La palabra naranja proviene del antiguo sánscrito narunga, que significa “fruta como el elefante”. Citrus aurantium, la naranja amarga o agria, dio base al nombre porque se conocen tanto la dulce como la amarga en latín (aurantium), en italiano (arancia) y en francés e inglés (orange), haciendo eco, por supuesto, de su dorada cáscara (¿recuerdan la clase de química, donde aureum era oro y su símbolo AU? Y eso que casi me quedo por fracasona en química.
Eso es un hecho; ahora, lo que no tengo muy cierto es si la Casa de Orange, o sea, la Casa Real de Orange-Nassau (y eso que en historia era una lanza) adquirió su origen por el cítrico (lo de Nassau, segurito, fue que le pusieron así a la isla en honor a los holandeses encoronados y no al revés) y si tomó su nombre de la fruta, pero los celtas tuvieron un asentamiento llamado Arausio en el sur de Francia.

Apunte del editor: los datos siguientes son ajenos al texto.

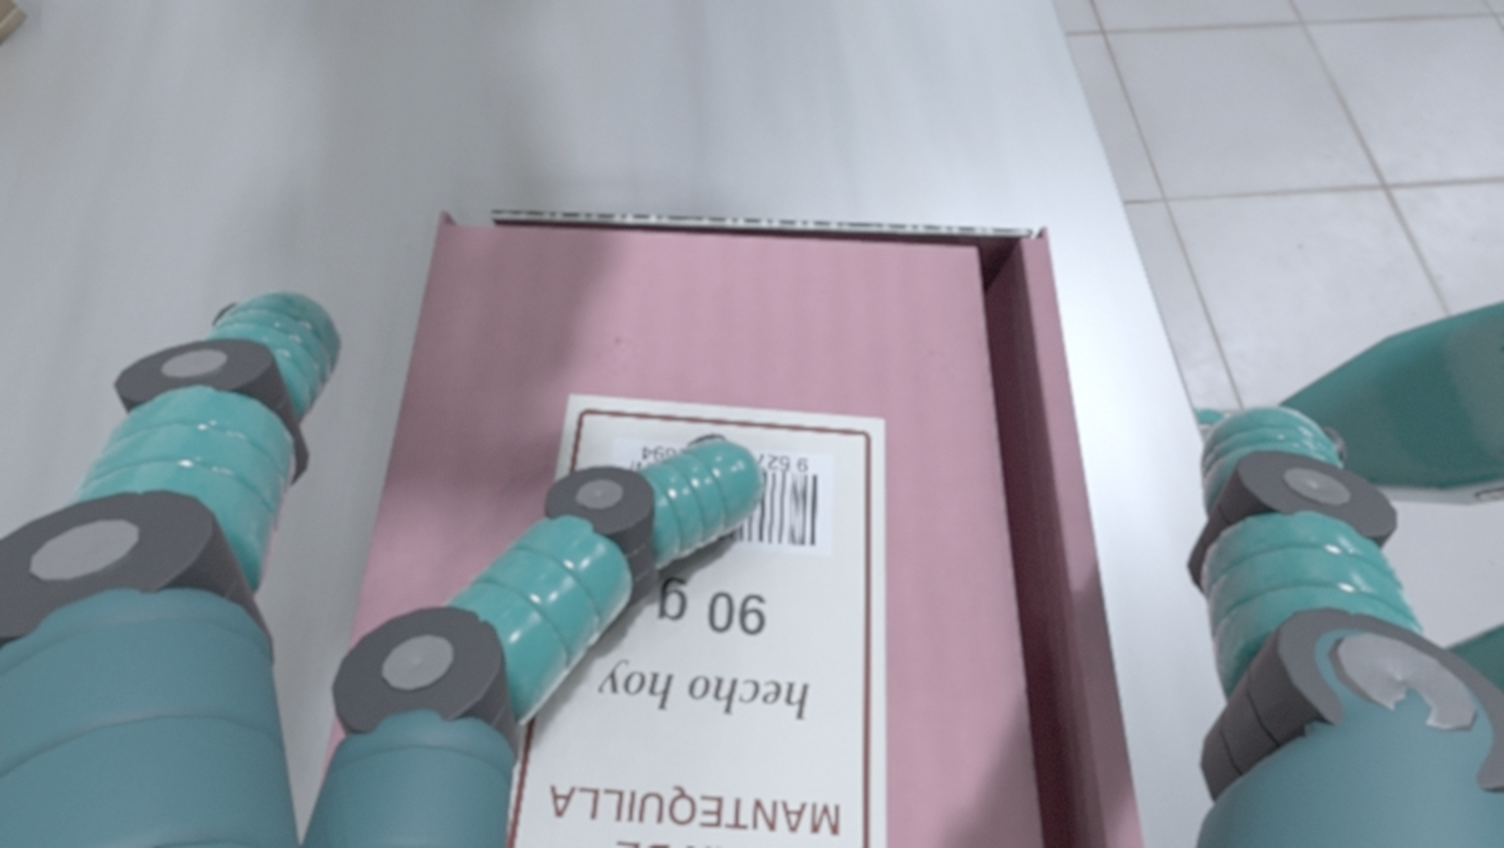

Para no cansarte, tras ires y venires con la Iglesia católica, los franceses, los holandeses, etc., hasta que en 1544, uno de los Nassau (una familia real de Alemania) llamado Guillermo “el silencioso” (ojalá los políticos con ADN de asinus adquirieran la virtud de marras, aunque me conformo si lo hace Bosco) heredó el título de Conde de Nassau.
La fruta en sí proviene del noroeste indio y el suroeste chino; luego comenzó a emigrar por toda la cuenca mediterránea durante los primeros siglos de la era cristiana, encontrando un hábitat compatible en Sevilla (por lo que en inglés se conoce como Seville orange), formando parte importante del huerto andaluz.
Su periplo fue imitado por su hermana dulce unos 500 años más tarde.
Colón trajo ambas variedades a América y es posible que en Panamá ya se cultivara, para 1509, en Darién.